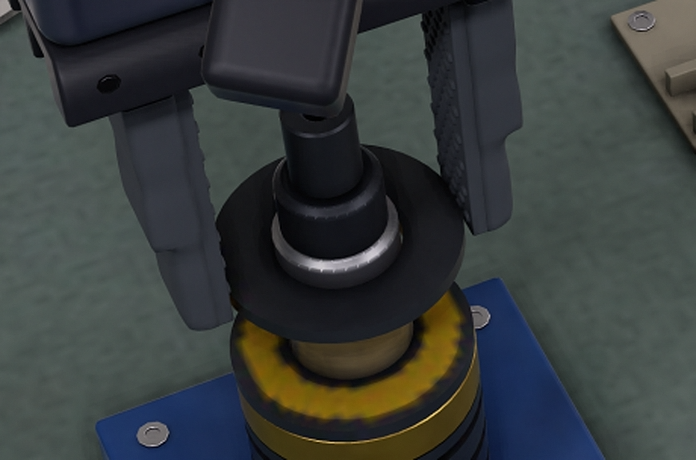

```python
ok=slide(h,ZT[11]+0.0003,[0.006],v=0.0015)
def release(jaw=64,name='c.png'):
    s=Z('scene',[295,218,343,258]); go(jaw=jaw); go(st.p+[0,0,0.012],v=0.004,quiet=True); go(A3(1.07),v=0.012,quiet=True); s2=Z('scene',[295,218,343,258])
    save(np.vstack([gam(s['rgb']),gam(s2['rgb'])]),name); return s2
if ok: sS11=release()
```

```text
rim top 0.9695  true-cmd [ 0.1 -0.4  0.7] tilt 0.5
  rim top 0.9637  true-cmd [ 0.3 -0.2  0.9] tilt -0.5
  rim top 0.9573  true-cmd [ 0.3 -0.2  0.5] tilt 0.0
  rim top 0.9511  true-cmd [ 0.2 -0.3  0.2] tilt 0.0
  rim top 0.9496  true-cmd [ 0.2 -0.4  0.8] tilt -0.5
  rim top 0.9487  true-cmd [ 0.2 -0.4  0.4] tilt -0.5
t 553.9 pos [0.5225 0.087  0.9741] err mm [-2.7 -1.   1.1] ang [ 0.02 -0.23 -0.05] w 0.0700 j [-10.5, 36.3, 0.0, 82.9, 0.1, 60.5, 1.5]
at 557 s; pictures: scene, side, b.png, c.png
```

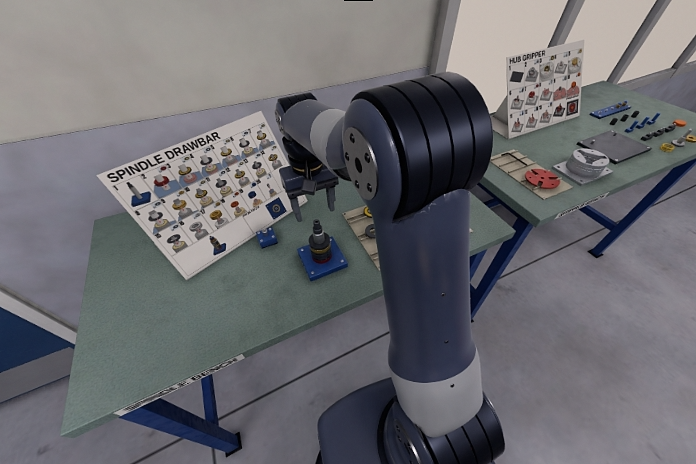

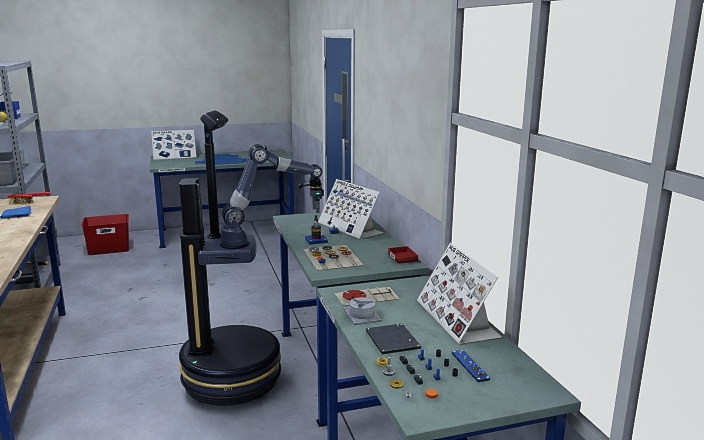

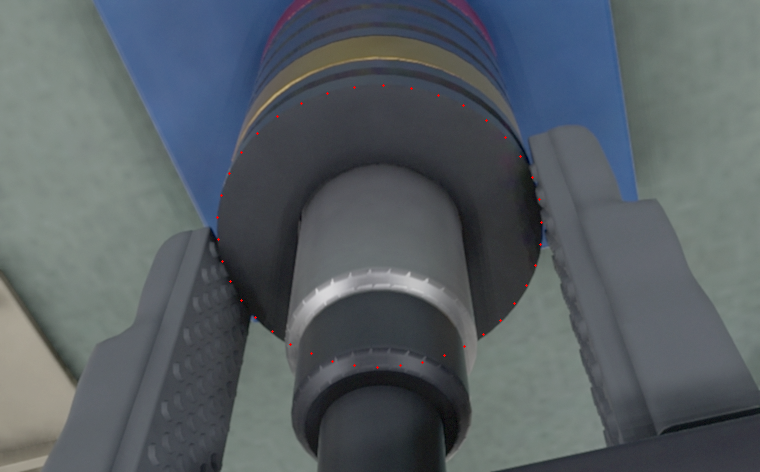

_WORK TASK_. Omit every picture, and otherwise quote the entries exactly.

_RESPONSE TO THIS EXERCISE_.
```python
ok=slide(h,ZT[11]+0.0003,[0.006],v=0.0015)
def release(jaw=64,name='c.png'):
    s=Z('scene',[295,218,343,258]); go(jaw=jaw); go(st.p+[0,0,0.012],v=0.004,quiet=True); go(A3(1.07),v=0.012,quiet=True); s2=Z('scene',[295,218,343,258])
    save(np.vstack([gam(s['rgb']),gam(s2['rgb'])]),name); return s2
if ok: sS11=release()
```

```text
rim top 0.9695  true-cmd [ 0.1 -0.4  0.7] tilt 0.5
  rim top 0.9637  true-cmd [ 0.3 -0.2  0.9] tilt -0.5
  rim top 0.9573  true-cmd [ 0.3 -0.2  0.5] tilt 0.0
  rim top 0.9511  true-cmd [ 0.2 -0.3  0.2] tilt 0.0
  rim top 0.9496  true-cmd [ 0.2 -0.4  0.8] tilt -0.5
  rim top 0.9487  true-cmd [ 0.2 -0.4  0.4] tilt -0.5
t 553.9 pos [0.5225 0.087  0.9741] err mm [-2.7 -1.   1.1] ang [ 0.02 -0.23 -0.05] w 0.0700 j [-10.5, 36.3, 0.0, 82.9, 0.1, 60.5, 1.5]
at 557 s; pictures: scene, side, b.png, c.png
```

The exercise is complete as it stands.